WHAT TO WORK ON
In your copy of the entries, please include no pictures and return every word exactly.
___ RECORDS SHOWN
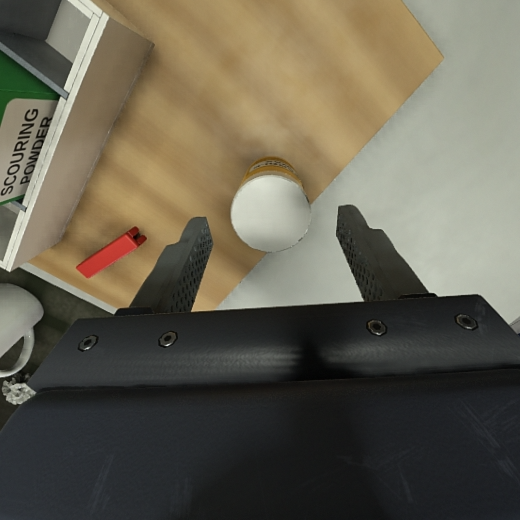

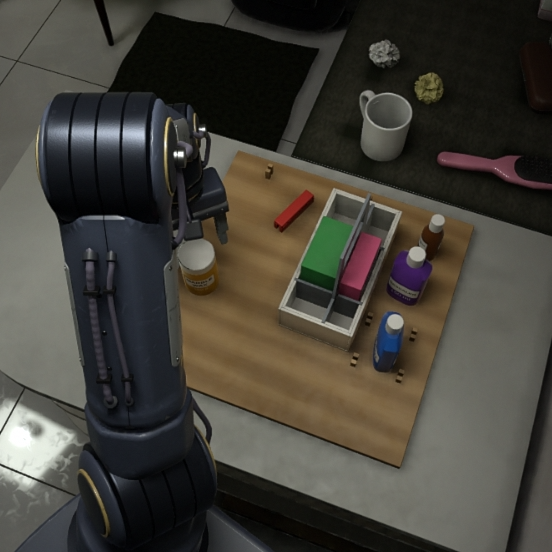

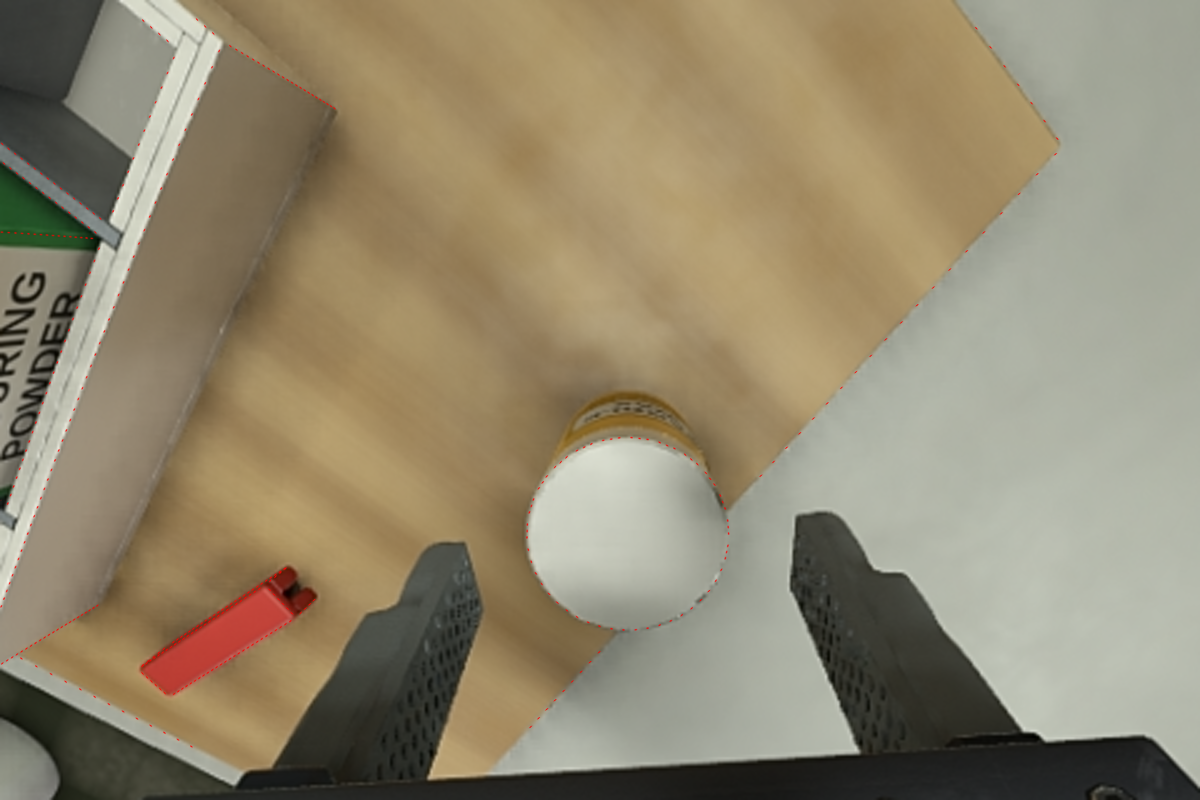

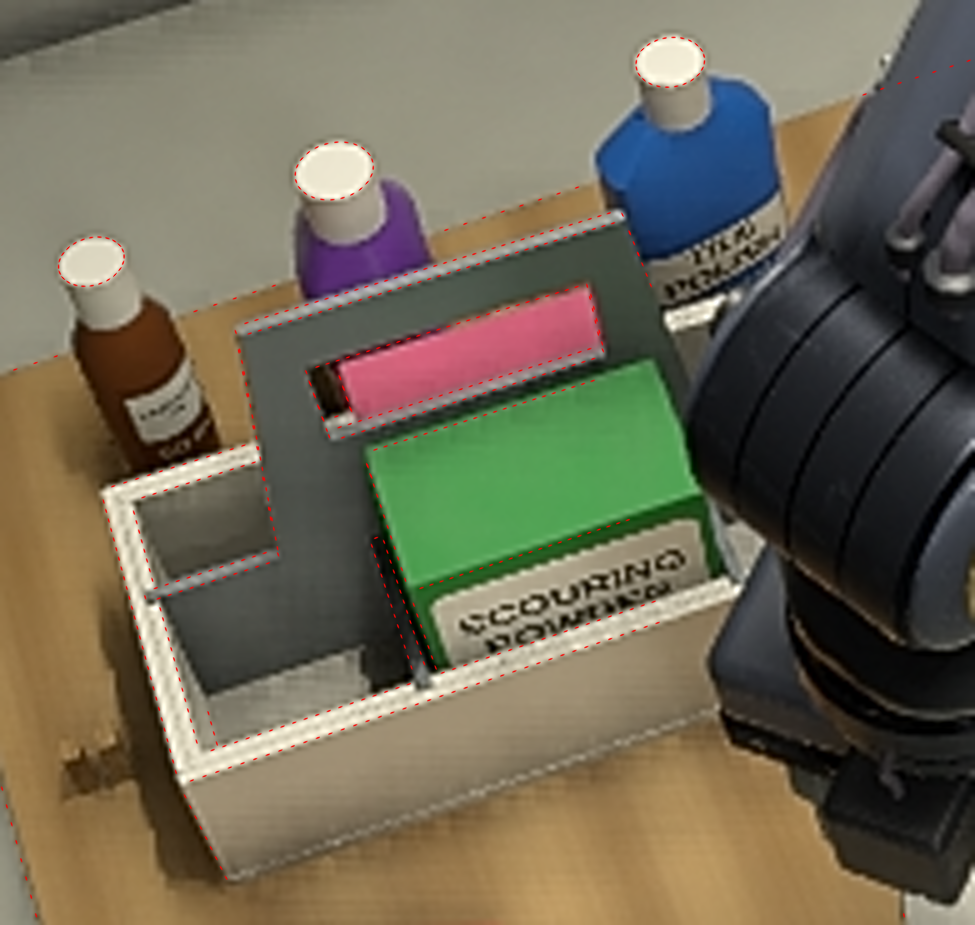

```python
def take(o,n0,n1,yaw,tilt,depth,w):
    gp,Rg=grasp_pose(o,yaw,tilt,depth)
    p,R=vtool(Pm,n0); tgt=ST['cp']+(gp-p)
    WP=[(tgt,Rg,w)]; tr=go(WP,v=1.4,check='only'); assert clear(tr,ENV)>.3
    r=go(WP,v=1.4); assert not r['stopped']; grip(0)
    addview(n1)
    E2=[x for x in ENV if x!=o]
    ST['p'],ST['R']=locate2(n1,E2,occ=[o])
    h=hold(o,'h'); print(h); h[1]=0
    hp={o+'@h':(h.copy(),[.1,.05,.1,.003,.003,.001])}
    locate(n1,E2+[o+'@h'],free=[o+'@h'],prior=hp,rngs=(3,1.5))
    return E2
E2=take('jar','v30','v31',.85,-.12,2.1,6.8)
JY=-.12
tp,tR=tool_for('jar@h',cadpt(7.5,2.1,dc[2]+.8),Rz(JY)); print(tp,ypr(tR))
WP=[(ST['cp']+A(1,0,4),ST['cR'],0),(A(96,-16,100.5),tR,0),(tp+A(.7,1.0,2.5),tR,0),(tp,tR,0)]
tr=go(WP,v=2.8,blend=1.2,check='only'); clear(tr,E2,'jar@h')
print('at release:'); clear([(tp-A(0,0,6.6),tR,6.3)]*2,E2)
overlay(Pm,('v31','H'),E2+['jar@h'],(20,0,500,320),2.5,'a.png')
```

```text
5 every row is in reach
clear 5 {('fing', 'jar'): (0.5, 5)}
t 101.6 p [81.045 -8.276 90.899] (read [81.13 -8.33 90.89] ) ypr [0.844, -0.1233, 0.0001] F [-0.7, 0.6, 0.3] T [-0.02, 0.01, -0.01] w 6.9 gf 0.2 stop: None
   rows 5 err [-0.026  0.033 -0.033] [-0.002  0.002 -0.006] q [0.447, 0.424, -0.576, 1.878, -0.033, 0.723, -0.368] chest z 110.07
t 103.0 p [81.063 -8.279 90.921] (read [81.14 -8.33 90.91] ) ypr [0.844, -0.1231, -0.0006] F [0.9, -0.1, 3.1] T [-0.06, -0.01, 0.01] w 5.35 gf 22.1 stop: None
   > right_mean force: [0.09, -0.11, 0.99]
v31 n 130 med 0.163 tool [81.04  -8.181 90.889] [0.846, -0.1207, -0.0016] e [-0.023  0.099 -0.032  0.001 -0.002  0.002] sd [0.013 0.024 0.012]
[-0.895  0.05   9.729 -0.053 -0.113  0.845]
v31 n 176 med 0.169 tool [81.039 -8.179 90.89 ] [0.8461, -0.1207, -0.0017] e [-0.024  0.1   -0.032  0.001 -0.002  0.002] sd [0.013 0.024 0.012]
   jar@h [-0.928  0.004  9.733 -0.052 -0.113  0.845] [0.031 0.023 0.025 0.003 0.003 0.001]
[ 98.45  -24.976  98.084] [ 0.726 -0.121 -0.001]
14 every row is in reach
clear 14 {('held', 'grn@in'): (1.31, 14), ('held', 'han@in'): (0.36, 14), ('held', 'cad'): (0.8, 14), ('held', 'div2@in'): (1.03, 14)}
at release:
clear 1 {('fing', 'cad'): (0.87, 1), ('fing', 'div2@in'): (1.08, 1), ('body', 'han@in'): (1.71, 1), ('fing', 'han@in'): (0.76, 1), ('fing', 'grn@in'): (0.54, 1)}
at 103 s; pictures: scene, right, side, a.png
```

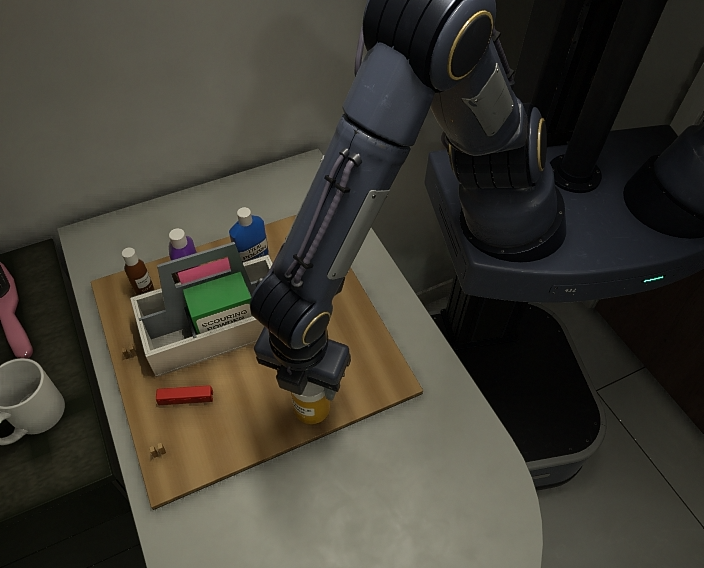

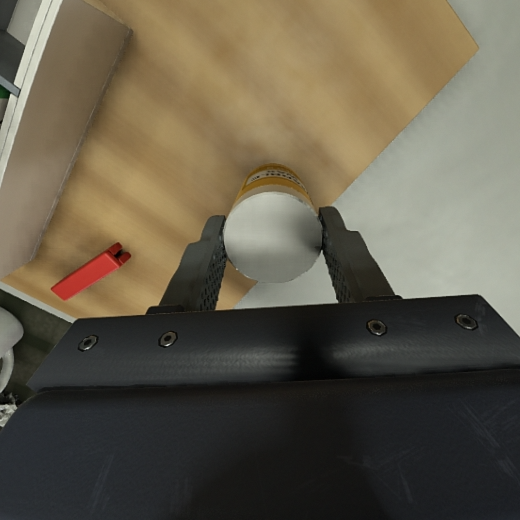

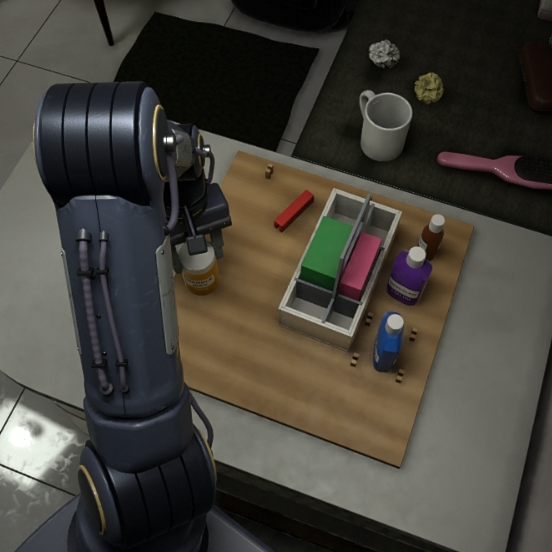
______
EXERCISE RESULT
```python
def take(o,n0,n1,yaw,tilt,depth,w):
    gp,Rg=grasp_pose(o,yaw,tilt,depth)
    p,R=vtool(Pm,n0); tgt=ST['cp']+(gp-p)
    WP=[(tgt,Rg,w)]; tr=go(WP,v=1.4,check='only'); assert clear(tr,ENV)>.3
    r=go(WP,v=1.4); assert not r['stopped']; grip(0)
    addview(n1)
    E2=[x for x in ENV if x!=o]
    ST['p'],ST['R']=locate2(n1,E2,occ=[o])
    h=hold(o,'h'); print(h); h[1]=0
    hp={o+'@h':(h.copy(),[.1,.05,.1,.003,.003,.001])}
    locate(n1,E2+[o+'@h'],free=[o+'@h'],prior=hp,rngs=(3,1.5))
    return E2
E2=take('jar','v30','v31',.85,-.12,2.1,6.8)
JY=-.12
tp,tR=tool_for('jar@h',cadpt(7.5,2.1,dc[2]+.8),Rz(JY)); print(tp,ypr(tR))
WP=[(ST['cp']+A(1,0,4),ST['cR'],0),(A(96,-16,100.5),tR,0),(tp+A(.7,1.0,2.5),tR,0),(tp,tR,0)]
tr=go(WP,v=2.8,blend=1.2,check='only'); clear(tr,E2,'jar@h')
print('at release:'); clear([(tp-A(0,0,6.6),tR,6.3)]*2,E2)
overlay(Pm,('v31','H'),E2+['jar@h'],(20,0,500,320),2.5,'a.png')
```

```text
5 every row is in reach
clear 5 {('fing', 'jar'): (0.5, 5)}
t 101.6 p [81.045 -8.276 90.899] (read [81.13 -8.33 90.89] ) ypr [0.844, -0.1233, 0.0001] F [-0.7, 0.6, 0.3] T [-0.02, 0.01, -0.01] w 6.9 gf 0.2 stop: None
   rows 5 err [-0.026  0.033 -0.033] [-0.002  0.002 -0.006] q [0.447, 0.424, -0.576, 1.878, -0.033, 0.723, -0.368] chest z 110.07
t 103.0 p [81.063 -8.279 90.921] (read [81.14 -8.33 90.91] ) ypr [0.844, -0.1231, -0.0006] F [0.9, -0.1, 3.1] T [-0.06, -0.01, 0.01] w 5.35 gf 22.1 stop: None
   > right_mean force: [0.09, -0.11, 0.99]
v31 n 130 med 0.163 tool [81.04  -8.181 90.889] [0.846, -0.1207, -0.0016] e [-0.023  0.099 -0.032  0.001 -0.002  0.002] sd [0.013 0.024 0.012]
[-0.895  0.05   9.729 -0.053 -0.113  0.845]
v31 n 176 med 0.169 tool [81.039 -8.179 90.89 ] [0.8461, -0.1207, -0.0017] e [-0.024  0.1   -0.032  0.001 -0.002  0.002] sd [0.013 0.024 0.012]
   jar@h [-0.928  0.004  9.733 -0.052 -0.113  0.845] [0.031 0.023 0.025 0.003 0.003 0.001]
[ 98.45  -24.976  98.084] [ 0.726 -0.121 -0.001]
14 every row is in reach
clear 14 {('held', 'grn@in'): (1.31, 14), ('held', 'han@in'): (0.36, 14), ('held', 'cad'): (0.8, 14), ('held', 'div2@in'): (1.03, 14)}
at release:
clear 1 {('fing', 'cad'): (0.87, 1), ('fing', 'div2@in'): (1.08, 1), ('body', 'han@in'): (1.71, 1), ('fing', 'han@in'): (0.76, 1), ('fing', 'grn@in'): (0.54, 1)}
at 103 s; pictures: scene, right, side, a.png
```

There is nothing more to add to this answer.